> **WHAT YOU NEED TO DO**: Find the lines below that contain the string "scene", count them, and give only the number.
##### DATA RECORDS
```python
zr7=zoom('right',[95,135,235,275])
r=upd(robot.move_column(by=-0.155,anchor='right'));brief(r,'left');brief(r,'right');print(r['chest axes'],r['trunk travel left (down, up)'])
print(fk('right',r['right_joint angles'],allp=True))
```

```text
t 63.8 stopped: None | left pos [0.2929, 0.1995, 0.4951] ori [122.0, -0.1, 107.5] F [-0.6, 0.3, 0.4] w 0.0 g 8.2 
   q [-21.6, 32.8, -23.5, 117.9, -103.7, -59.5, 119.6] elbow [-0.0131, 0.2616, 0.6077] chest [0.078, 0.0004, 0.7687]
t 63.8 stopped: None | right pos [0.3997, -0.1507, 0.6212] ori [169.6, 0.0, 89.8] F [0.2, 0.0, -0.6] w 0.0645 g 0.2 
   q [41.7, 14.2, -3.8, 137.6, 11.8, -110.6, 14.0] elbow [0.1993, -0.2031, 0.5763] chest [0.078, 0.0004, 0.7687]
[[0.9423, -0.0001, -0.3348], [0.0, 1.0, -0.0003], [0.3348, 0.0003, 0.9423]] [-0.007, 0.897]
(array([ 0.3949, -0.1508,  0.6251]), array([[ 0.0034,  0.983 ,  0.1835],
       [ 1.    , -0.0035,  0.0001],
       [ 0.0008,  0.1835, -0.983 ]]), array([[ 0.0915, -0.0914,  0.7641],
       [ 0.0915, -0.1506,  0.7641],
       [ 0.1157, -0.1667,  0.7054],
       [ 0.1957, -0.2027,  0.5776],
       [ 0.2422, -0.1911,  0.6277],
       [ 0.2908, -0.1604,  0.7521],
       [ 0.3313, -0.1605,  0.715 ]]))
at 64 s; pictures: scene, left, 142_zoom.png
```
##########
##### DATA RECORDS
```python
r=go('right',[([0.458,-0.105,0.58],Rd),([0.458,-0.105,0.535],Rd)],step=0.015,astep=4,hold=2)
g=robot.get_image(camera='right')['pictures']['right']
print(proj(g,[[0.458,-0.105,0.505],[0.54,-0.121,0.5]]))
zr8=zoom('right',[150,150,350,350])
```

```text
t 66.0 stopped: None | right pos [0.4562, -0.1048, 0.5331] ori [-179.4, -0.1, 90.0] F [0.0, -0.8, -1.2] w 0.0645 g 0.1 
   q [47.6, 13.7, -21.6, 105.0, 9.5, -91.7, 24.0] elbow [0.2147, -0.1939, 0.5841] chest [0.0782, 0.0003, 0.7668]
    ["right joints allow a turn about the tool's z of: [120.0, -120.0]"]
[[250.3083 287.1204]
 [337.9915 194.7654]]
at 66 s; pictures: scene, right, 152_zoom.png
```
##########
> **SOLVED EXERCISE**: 2